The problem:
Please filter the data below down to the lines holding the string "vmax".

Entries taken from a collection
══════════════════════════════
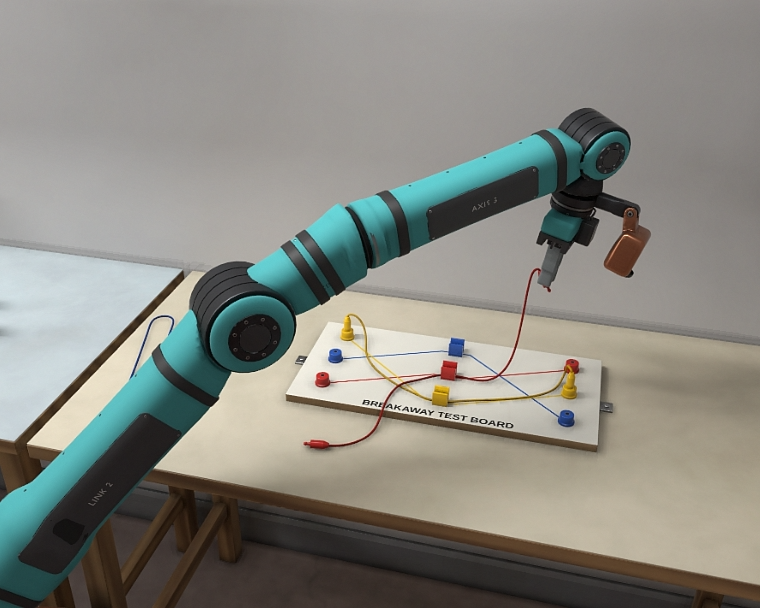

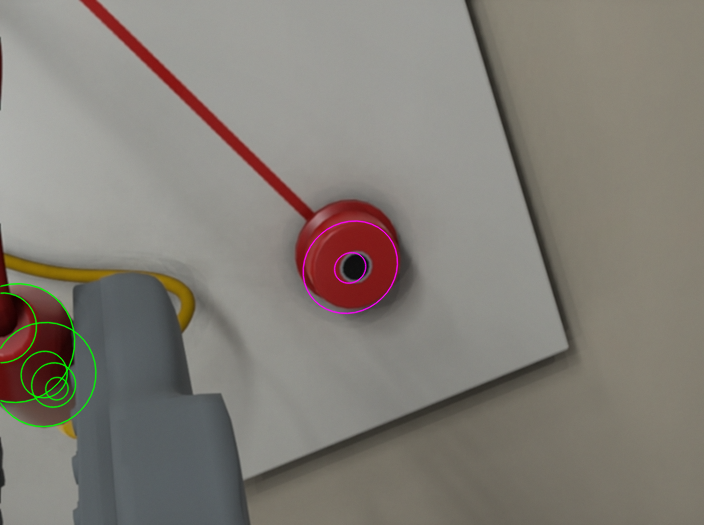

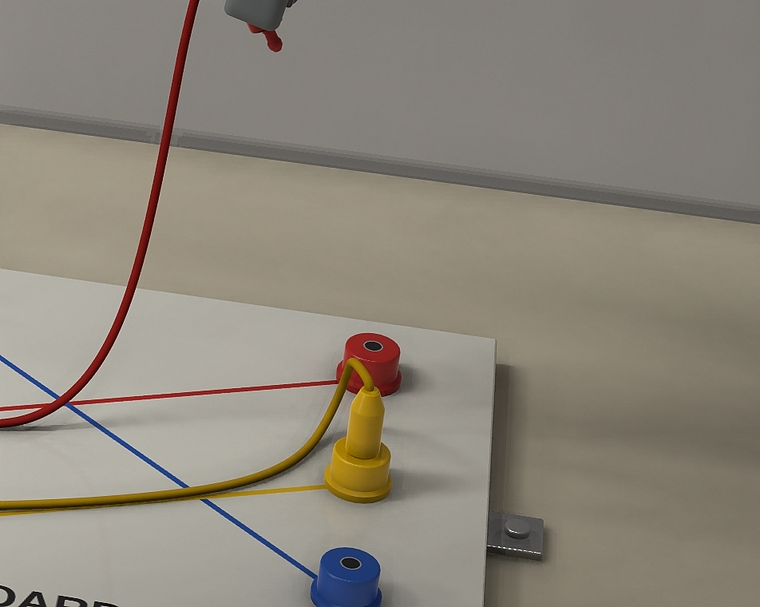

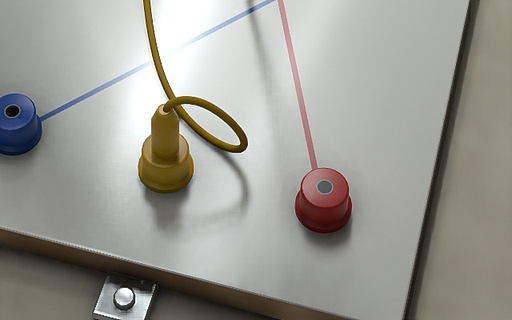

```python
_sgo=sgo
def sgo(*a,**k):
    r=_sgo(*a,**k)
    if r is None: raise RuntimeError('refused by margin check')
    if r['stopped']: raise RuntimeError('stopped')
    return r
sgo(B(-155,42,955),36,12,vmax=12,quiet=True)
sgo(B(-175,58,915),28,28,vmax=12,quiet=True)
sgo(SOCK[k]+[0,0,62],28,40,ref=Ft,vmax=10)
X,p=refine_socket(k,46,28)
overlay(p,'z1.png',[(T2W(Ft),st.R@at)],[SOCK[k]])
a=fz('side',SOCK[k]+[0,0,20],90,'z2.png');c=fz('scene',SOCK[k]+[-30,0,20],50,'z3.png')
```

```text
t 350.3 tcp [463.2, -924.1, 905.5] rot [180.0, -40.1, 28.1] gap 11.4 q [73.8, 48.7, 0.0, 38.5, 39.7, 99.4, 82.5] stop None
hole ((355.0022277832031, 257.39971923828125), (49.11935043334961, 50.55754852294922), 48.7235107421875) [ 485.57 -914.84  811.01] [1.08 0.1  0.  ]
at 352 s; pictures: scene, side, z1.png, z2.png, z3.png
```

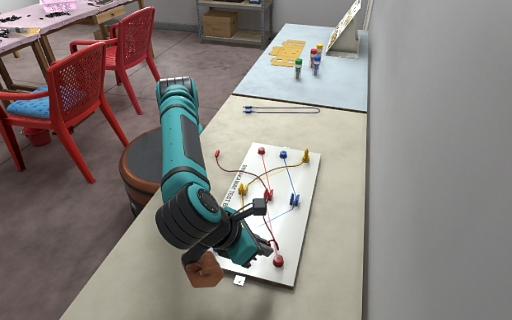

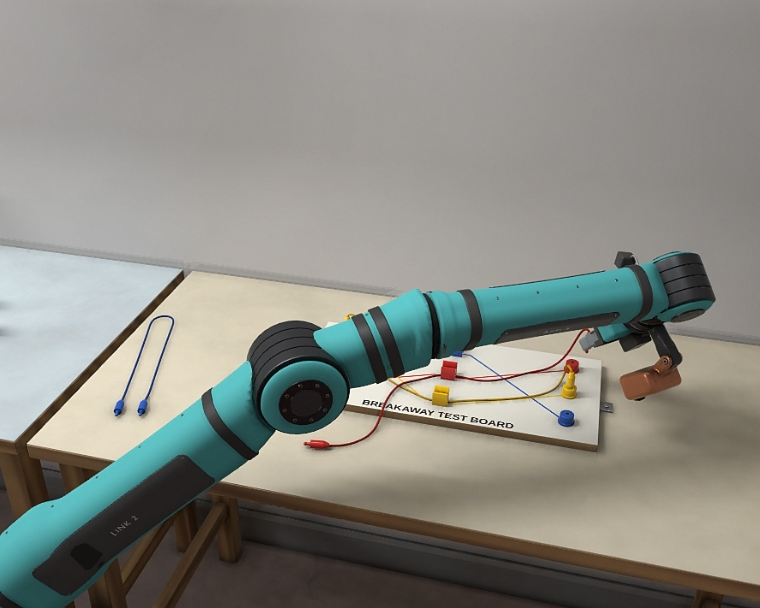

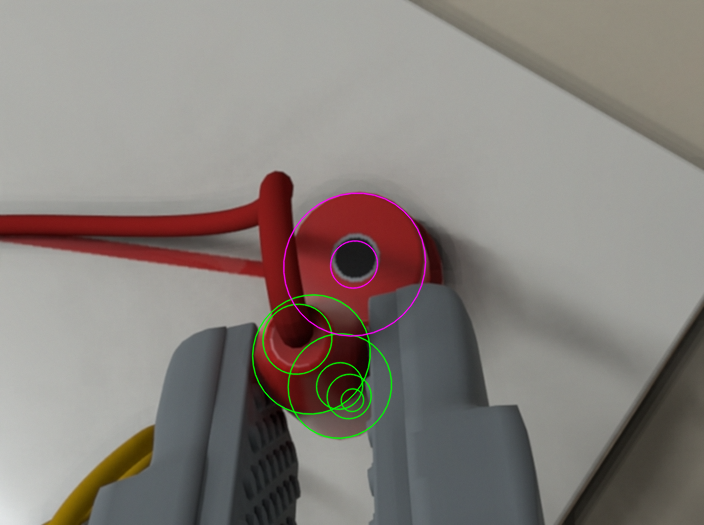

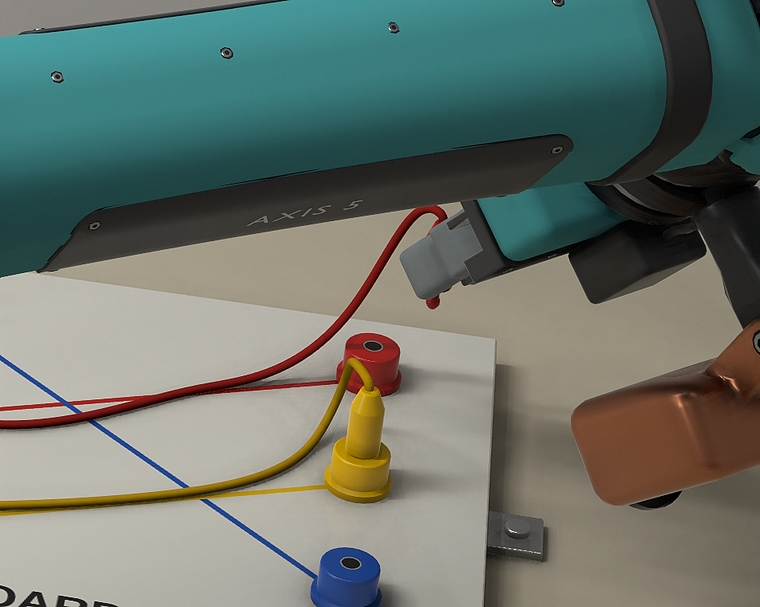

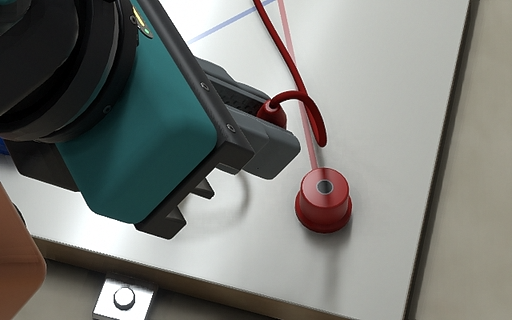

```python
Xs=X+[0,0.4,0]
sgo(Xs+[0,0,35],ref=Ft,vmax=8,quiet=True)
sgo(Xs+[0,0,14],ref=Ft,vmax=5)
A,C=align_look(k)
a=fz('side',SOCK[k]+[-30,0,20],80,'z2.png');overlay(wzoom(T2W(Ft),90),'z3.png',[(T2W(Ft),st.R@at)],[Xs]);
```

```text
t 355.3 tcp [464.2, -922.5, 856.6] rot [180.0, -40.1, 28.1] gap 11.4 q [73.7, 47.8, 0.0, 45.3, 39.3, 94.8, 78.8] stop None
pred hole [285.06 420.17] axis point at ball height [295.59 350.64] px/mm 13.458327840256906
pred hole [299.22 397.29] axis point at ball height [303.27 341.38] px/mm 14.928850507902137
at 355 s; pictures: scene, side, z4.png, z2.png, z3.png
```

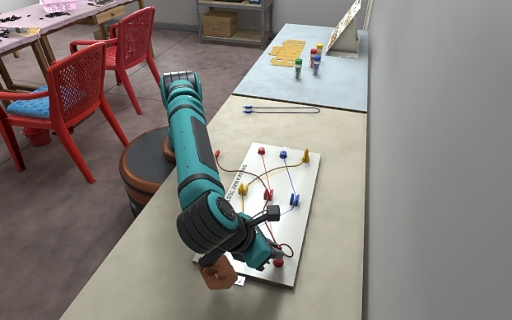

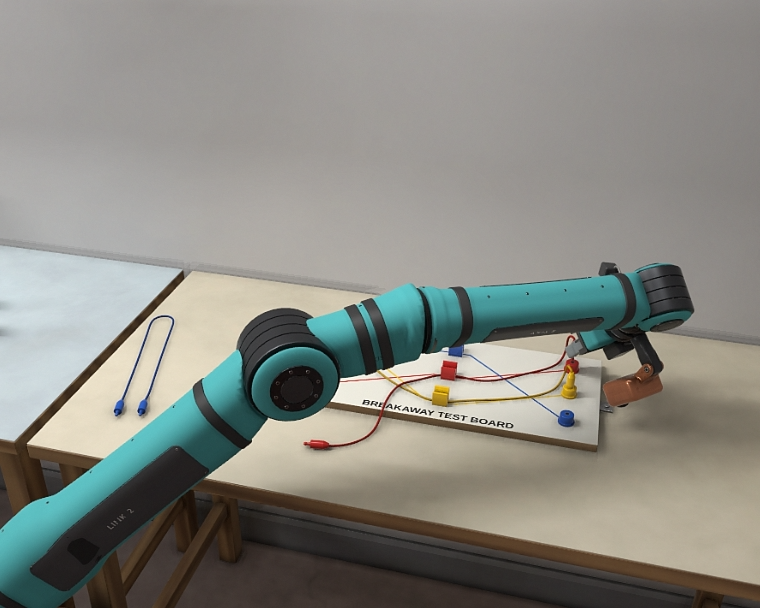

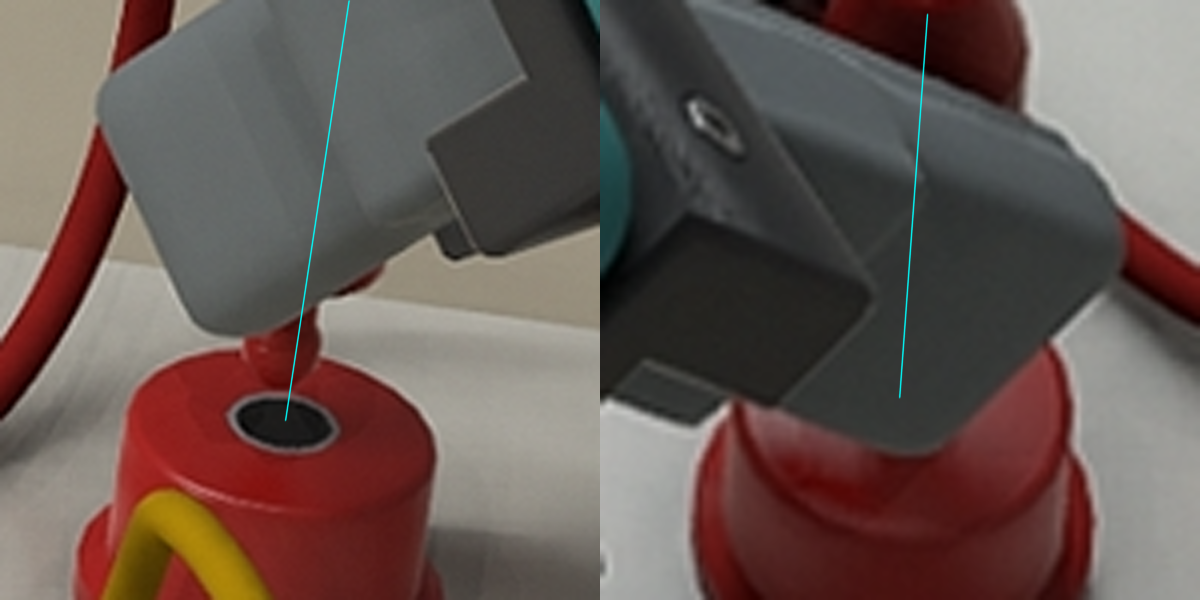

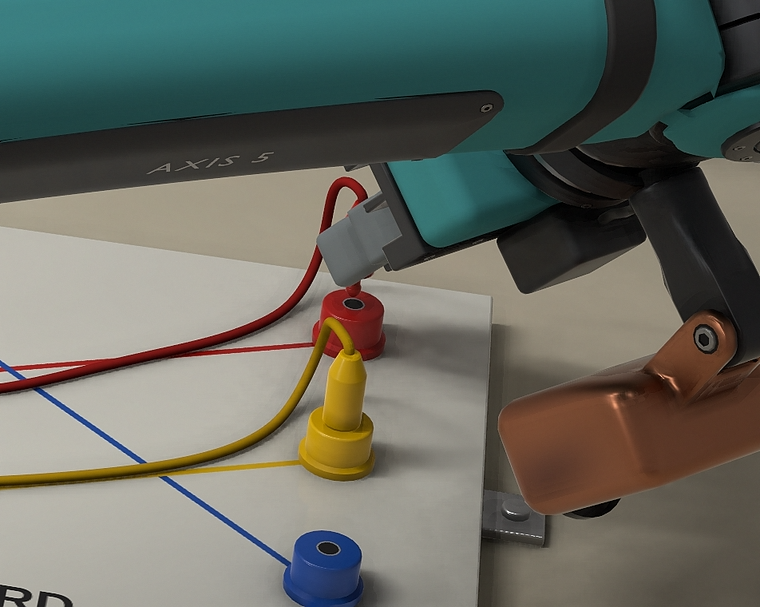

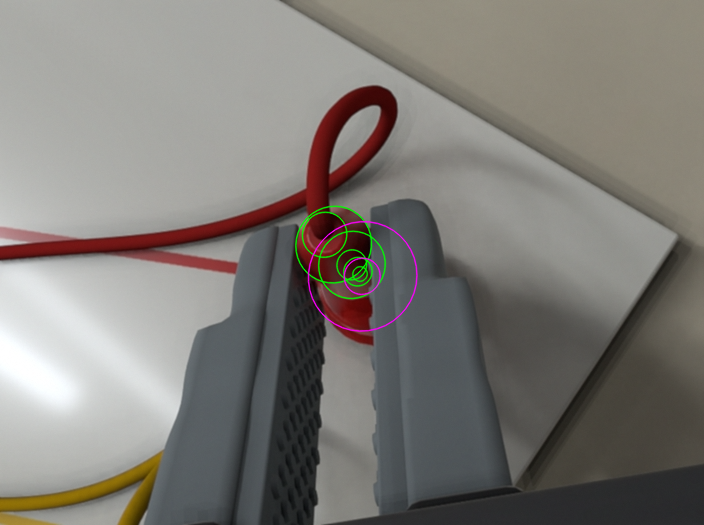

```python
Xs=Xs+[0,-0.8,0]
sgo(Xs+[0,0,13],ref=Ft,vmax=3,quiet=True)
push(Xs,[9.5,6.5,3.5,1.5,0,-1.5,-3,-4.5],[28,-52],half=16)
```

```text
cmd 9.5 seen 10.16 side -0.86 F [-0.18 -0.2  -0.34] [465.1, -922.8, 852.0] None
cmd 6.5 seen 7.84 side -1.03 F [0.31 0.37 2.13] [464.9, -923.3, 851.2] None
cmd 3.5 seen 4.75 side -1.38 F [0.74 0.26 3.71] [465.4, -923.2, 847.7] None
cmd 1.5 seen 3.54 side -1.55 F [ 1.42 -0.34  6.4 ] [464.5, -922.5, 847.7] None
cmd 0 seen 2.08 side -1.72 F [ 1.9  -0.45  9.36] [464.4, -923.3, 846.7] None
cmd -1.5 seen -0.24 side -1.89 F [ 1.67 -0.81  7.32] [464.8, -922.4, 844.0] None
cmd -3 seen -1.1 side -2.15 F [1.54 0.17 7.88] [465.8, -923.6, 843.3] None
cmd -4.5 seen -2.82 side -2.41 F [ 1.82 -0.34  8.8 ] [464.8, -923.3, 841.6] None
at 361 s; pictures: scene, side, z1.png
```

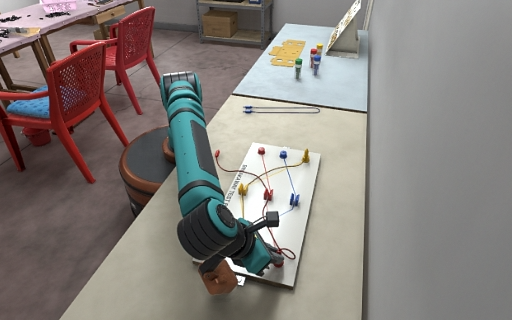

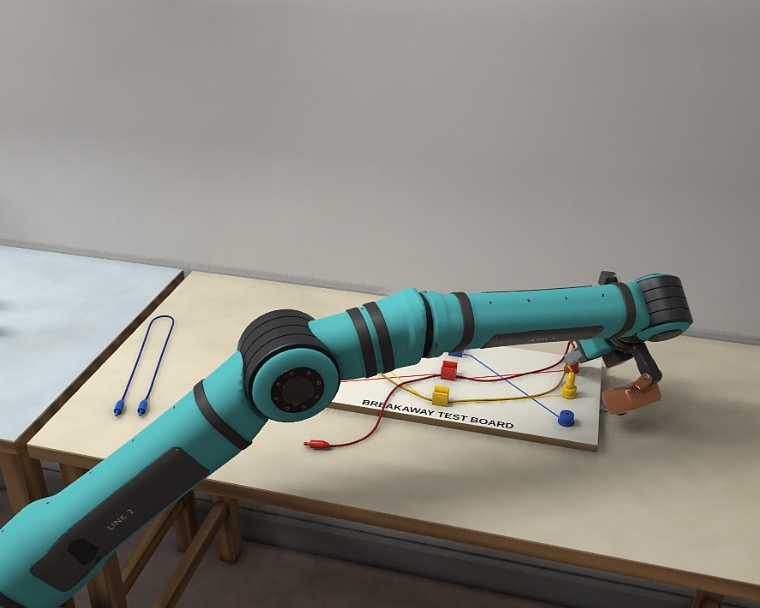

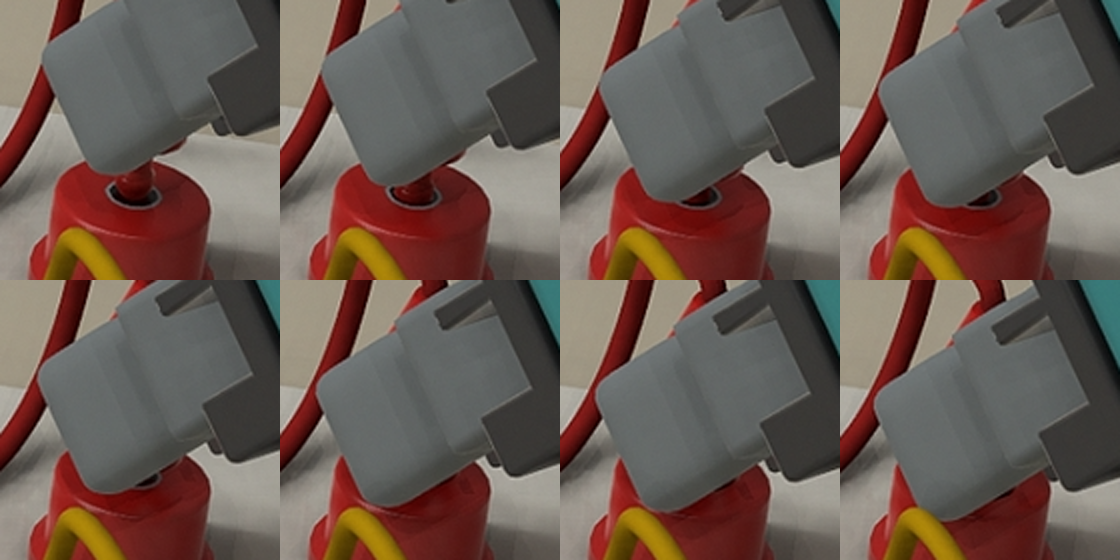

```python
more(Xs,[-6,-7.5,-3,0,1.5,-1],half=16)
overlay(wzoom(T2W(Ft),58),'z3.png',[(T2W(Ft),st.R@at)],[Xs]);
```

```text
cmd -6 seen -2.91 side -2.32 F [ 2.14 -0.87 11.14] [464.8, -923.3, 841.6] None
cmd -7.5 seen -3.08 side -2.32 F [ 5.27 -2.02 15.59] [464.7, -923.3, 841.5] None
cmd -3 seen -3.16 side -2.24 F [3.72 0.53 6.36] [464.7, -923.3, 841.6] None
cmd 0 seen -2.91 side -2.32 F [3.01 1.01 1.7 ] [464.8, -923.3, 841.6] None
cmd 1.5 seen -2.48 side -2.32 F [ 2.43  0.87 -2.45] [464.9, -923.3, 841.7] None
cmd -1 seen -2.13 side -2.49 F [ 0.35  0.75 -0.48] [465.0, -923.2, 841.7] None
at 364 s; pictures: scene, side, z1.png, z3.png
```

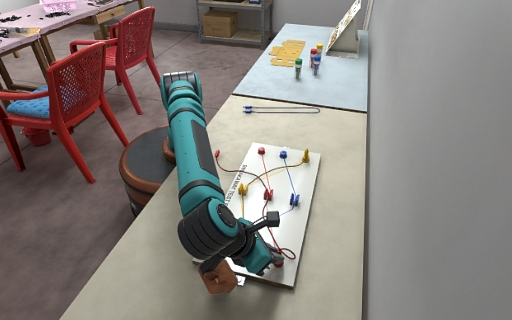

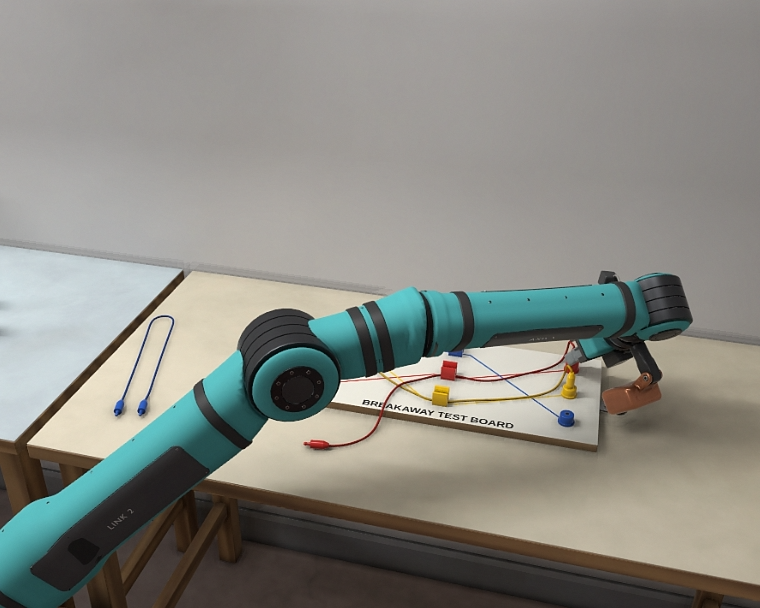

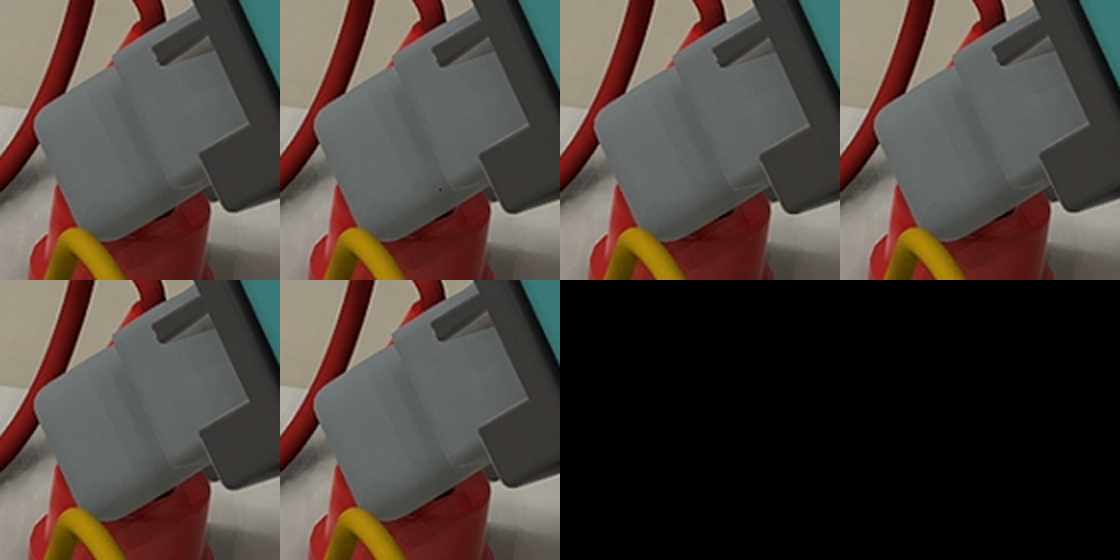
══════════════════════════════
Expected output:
sgo(B(-155,42,955),36,12,vmax=12,quiet=True)
sgo(B(-175,58,915),28,28,vmax=12,quiet=True)
sgo(SOCK[k]+[0,0,62],28,40,ref=Ft,vmax=10)
sgo(Xs+[0,0,35],ref=Ft,vmax=8,quiet=True)
sgo(Xs+[0,0,14],ref=Ft,vmax=5)
sgo(Xs+[0,0,13],ref=Ft,vmax=3,quiet=True)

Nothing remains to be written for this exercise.